SEC Charges Two Bankers and Trader in Serial International Insider Trading Scheme

Litigation Release No. 24650 / October 22, 2019

Securities and Exchange Commission v. Benjamin Taylor, Darina Windsor and Joseph Abdul Noor El-Khouri, No. 1:19-civ-09744 (S.D.N.Y. filed October 22, 2019)

The Securities and Exchange Commission today charged two former investment bankers and a London-based trader in connection with a long running international insider trading scheme. The trader allegedly generated profits of more than $2 million trading in the securities of U.S. public companies in advance of news that these companies had been targeted for acquisition.

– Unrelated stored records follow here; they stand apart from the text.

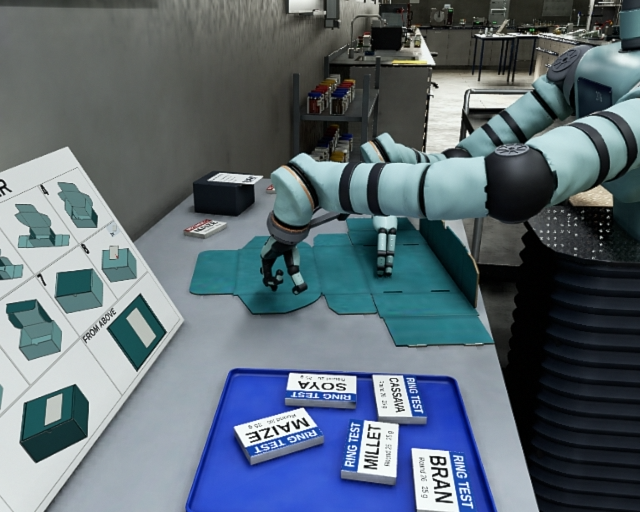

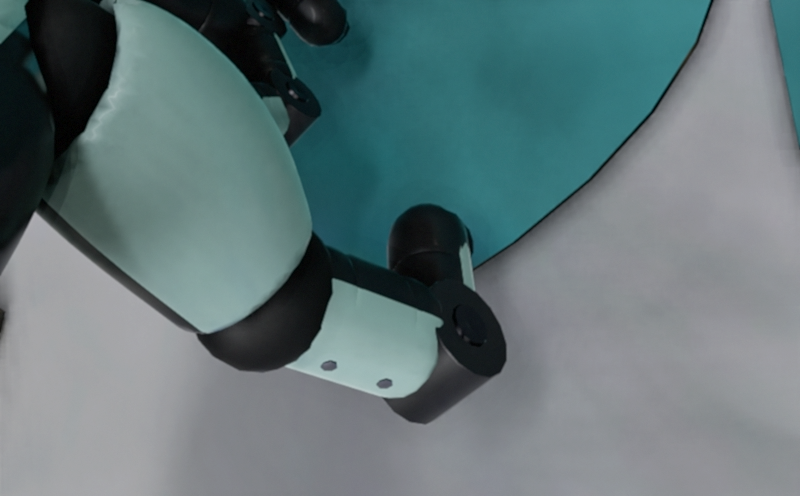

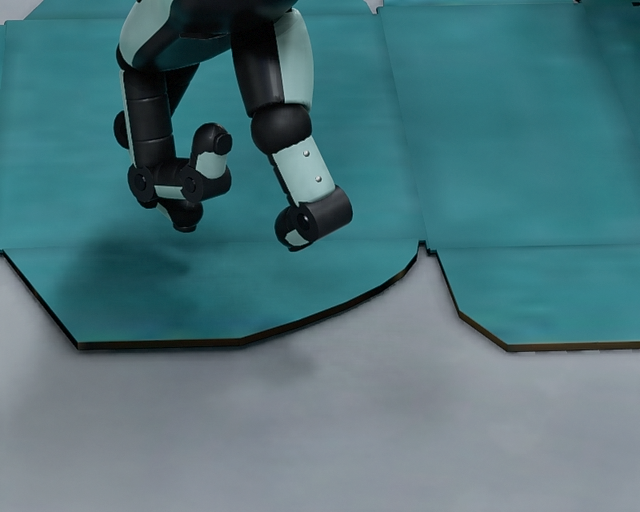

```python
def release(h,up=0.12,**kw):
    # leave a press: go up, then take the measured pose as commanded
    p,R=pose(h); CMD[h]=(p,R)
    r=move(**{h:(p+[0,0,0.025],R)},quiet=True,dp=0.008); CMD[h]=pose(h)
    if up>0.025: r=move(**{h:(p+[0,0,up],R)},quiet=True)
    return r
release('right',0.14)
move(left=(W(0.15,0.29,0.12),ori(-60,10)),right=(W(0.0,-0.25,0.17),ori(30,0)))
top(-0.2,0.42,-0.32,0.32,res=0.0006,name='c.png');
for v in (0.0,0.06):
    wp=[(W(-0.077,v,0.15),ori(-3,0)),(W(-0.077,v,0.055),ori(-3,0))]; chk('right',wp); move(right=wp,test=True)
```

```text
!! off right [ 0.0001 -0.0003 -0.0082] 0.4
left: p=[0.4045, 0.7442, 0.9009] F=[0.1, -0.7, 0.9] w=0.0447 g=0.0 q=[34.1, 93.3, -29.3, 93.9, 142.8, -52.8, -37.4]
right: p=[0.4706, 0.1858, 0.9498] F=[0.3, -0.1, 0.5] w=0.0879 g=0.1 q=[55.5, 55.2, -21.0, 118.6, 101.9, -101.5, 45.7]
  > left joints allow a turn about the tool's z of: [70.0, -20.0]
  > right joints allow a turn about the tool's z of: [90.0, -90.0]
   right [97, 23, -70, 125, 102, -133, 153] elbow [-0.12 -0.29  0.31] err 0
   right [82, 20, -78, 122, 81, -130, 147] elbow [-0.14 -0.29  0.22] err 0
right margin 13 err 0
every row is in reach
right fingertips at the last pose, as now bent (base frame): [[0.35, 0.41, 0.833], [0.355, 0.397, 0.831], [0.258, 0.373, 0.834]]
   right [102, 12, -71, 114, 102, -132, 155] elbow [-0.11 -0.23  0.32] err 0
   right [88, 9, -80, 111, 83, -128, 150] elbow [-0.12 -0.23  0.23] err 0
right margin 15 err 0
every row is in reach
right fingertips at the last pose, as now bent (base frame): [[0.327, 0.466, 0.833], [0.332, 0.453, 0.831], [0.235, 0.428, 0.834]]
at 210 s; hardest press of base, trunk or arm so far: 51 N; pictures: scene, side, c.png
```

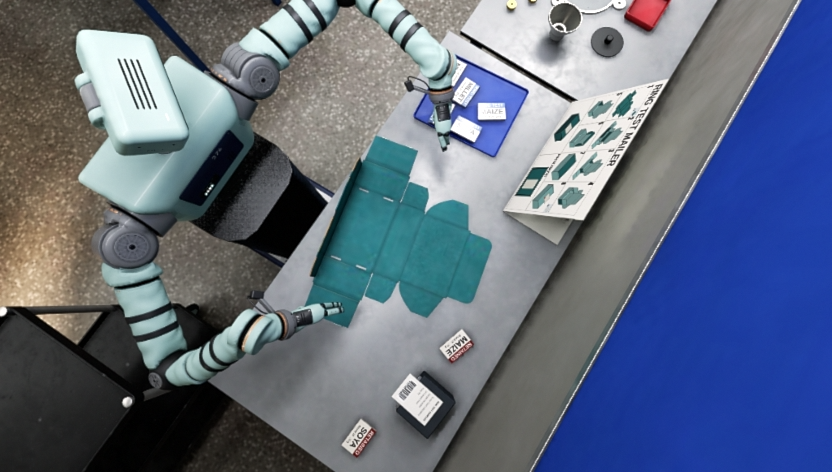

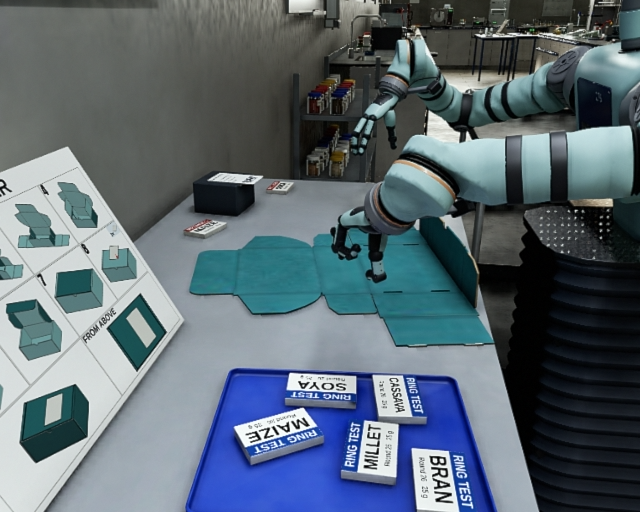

According to the SEC's complaint filed in federal court in Manhattan, Benjamin Taylor and Darina Windsor, obtained nonpublic information about at least fifteen potential acquisitions and tender offers through their respective positions as investment bankers in the London offices of two investment banks. During the early phases of the scheme, Taylor obtained confidential deal information from his own employer and provided tips in exchange for cash payments. Taylor also regularly obtained information from his then-girlfriend Windsor who actively sought out confidential information including by accessing documents about transactions on which she was not staffed. As alleged in the complaint, Taylor tipped the information directly or indirectly to Joseph Abdul Noor El-Khouri and/or another trader who collectively traded in advance of at least fifteen different acquisition announcements. El Khouri, who resides in Monaco and London, allegedly used the information to net over $2 million in illicit profits trading Contracts for Difference and spread bets based on securities of at least six U.S. companies that were about to be acquired.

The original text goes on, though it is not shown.